La Beaujoire attend son heure
Sept ans. C’est le temps que le stade de La Beaujoire a attendu avant de s’extasier à nouveau pour le XV de France. Face au Canada, en novembre dernier, les Bleus ont retrouvé une pelouse qu’ils avaient déjà foulée en 1998 lors d’une victoire (34-14) face à l’Argentine. Six ans plus tôt, ils avaient reçu un coup de griffe de ces mêmes Pumas (victorieux 24-20).
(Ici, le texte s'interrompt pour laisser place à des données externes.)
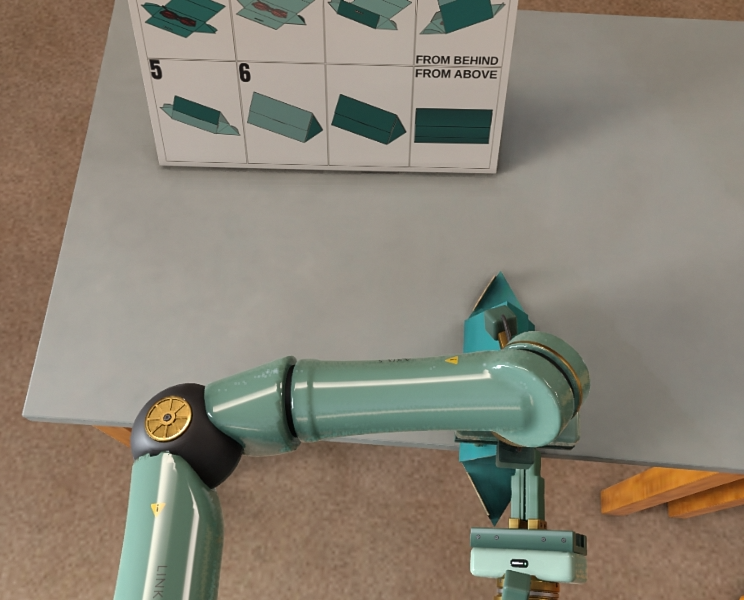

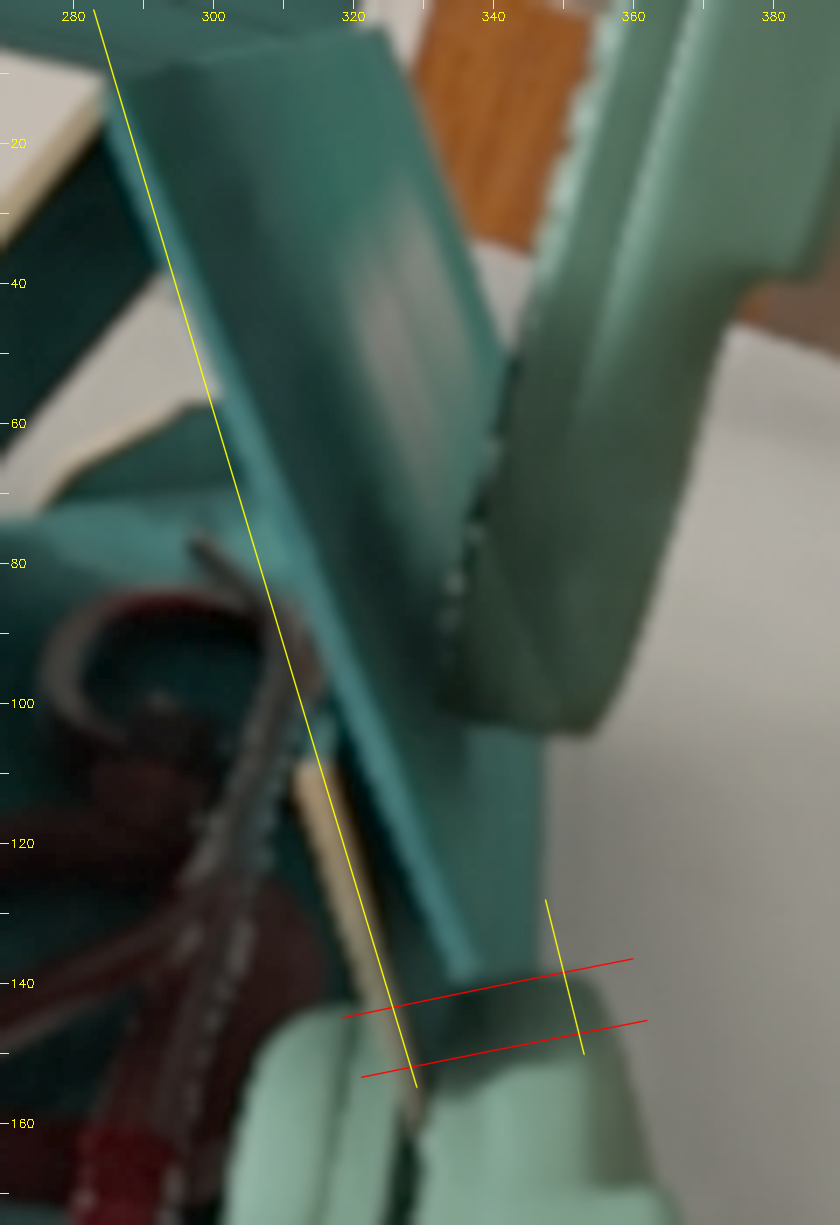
Le principal fait d’armes des Tricolores, parmi les sept rencontres qu’ils ont disputées dans le jardin habituellement dévolu aux Canaris du FC Nantes Atlantique, reste néanmoins une victoire sur la Nouvelle-Zélande (16-3) en 1986.
Les Canaris contre les Verts
On l’aura compris, le stade de la Beaujoire est avant tout consacré aux performances des footballeurs nantais -les Canaris donc, en référence au jaune de leurs maillots - depuis son inauguration en 1984. La plus récente des enceintes françaises, après le Stade de France, à accueillir la Coupe du Monde de Rugby 2007 voit le jour pour répondre à deux besoins : celui d’un pays chargé d’organiser le championnat d’Europe 1984 et celui d’un club confronté à un succès populaire grandissant. Rivaux historiques des Verts de Saint-Etienne dans les années 70, avec trois titres nationaux glanés entre 1972 et 1980, les Nantais quittent donc le vétuste Marcel-Saupin pour une arène de près de 53 000 places. Avant même d’y disputer leur premier match de championnat, ils assistent au triomphe de la France, guidée par un Michel Platini impérial (3 buts) vers le titre de champion d’Europe 1984, face à la Belgique (5-0). Avec un record d’affluence (51 000 spectateurs) à la clé, la Beaujoire-Louis Fontenau (président du club de 1969 à 1986 et ardent défenseur du projet) construit déjà sa légende.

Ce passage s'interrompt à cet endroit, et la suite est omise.